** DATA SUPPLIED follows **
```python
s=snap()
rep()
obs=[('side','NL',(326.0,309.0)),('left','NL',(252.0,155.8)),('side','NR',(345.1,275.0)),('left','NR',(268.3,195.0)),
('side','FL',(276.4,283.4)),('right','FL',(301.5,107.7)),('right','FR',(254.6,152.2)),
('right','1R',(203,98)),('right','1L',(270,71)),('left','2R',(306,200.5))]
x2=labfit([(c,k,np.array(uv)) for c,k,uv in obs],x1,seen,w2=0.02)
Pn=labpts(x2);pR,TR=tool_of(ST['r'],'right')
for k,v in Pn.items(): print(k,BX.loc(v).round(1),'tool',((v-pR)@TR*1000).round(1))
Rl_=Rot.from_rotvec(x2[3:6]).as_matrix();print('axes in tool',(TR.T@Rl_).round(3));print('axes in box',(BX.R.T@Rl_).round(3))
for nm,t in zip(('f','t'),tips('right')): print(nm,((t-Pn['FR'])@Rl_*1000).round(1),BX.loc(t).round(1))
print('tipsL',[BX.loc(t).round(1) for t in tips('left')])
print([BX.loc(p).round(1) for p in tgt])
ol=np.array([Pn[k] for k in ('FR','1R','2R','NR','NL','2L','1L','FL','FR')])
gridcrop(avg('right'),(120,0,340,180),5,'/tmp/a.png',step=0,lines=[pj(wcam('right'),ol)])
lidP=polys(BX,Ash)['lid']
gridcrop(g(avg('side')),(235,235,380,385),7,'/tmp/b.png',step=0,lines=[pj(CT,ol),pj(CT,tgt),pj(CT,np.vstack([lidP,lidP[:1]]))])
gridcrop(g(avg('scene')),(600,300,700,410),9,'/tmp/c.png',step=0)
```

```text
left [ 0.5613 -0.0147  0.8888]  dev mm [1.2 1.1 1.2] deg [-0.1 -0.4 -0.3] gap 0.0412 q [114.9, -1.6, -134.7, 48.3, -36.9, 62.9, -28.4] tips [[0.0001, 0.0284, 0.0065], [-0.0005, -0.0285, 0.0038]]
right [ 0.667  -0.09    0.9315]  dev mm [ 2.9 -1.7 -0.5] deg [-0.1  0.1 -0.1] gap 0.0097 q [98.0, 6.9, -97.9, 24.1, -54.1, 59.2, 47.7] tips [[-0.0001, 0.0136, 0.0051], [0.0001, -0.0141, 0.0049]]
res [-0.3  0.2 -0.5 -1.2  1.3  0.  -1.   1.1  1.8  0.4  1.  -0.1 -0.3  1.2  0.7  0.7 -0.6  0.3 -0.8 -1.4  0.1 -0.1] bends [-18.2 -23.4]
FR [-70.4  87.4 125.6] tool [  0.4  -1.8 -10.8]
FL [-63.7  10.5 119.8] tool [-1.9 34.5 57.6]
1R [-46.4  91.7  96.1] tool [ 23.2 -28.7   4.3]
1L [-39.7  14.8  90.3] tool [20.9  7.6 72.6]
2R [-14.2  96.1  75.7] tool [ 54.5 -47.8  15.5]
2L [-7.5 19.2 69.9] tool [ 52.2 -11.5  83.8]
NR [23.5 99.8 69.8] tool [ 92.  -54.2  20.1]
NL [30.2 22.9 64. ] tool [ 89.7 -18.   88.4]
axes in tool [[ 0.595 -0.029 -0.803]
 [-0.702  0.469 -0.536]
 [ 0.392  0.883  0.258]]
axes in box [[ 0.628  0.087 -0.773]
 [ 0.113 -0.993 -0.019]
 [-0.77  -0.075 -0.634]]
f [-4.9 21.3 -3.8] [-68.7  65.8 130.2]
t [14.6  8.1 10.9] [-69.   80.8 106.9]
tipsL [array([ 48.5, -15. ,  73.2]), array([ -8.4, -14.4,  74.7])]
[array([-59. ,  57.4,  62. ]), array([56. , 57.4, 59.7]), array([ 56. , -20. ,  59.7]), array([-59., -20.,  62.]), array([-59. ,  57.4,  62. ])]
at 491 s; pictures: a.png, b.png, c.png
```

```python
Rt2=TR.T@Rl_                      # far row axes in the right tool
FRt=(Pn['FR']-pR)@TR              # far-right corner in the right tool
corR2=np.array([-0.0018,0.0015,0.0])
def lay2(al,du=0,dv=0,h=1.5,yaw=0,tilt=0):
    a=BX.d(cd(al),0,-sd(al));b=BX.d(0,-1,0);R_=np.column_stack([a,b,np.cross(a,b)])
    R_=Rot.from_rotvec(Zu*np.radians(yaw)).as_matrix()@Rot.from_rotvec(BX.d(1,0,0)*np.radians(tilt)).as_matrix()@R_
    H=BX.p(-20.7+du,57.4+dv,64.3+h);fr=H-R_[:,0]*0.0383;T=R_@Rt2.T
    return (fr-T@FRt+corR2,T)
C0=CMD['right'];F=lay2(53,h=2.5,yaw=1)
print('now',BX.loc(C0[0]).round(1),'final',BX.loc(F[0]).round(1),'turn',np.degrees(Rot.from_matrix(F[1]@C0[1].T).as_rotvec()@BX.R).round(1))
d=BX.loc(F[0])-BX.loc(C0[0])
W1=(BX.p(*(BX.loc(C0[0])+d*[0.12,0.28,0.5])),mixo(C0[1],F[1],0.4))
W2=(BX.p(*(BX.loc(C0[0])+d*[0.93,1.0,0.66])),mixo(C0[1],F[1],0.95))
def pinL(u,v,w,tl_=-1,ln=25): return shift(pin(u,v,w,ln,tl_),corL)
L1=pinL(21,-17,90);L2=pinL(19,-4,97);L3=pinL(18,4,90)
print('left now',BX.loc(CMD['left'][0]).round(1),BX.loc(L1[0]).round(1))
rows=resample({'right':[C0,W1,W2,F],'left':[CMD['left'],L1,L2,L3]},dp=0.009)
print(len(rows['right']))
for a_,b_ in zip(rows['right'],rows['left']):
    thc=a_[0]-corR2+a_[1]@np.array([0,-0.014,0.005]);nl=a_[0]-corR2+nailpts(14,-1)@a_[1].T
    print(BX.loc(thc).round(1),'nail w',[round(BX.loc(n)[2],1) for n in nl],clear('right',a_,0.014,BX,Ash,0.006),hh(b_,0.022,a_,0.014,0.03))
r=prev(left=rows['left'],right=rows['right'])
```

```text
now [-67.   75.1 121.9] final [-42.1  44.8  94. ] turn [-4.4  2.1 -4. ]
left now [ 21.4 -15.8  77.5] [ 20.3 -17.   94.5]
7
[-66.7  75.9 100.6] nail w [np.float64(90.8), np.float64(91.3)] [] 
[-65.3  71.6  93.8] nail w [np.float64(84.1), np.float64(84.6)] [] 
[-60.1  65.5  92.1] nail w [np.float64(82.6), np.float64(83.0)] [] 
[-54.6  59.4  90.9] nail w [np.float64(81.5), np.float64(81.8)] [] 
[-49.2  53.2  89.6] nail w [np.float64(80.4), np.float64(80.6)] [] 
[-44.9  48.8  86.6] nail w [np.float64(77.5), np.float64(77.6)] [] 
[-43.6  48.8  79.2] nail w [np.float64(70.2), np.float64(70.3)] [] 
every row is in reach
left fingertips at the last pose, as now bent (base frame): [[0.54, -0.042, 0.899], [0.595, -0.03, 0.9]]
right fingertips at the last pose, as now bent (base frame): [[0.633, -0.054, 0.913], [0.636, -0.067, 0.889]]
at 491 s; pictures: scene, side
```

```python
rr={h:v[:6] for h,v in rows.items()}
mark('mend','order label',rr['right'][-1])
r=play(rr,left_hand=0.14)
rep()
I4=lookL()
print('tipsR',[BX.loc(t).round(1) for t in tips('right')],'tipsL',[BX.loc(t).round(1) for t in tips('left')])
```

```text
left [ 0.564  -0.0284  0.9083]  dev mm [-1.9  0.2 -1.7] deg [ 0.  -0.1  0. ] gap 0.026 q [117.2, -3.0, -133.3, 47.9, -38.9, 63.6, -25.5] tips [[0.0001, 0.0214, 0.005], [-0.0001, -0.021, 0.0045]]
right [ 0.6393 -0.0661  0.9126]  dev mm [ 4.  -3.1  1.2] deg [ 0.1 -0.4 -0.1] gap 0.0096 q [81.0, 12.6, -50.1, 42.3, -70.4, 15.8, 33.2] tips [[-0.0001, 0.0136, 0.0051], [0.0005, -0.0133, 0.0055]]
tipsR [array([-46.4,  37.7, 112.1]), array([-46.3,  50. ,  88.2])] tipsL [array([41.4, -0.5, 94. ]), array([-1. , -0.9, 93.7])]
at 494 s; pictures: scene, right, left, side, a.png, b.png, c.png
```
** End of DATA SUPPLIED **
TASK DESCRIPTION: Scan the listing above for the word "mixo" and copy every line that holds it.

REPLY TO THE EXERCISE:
W1=(BX.p(*(BX.loc(C0[0])+d*[0.12,0.28,0.5])),mixo(C0[1],F[1],0.4))
W2=(BX.p(*(BX.loc(C0[0])+d*[0.93,1.0,0.66])),mixo(C0[1],F[1],0.95))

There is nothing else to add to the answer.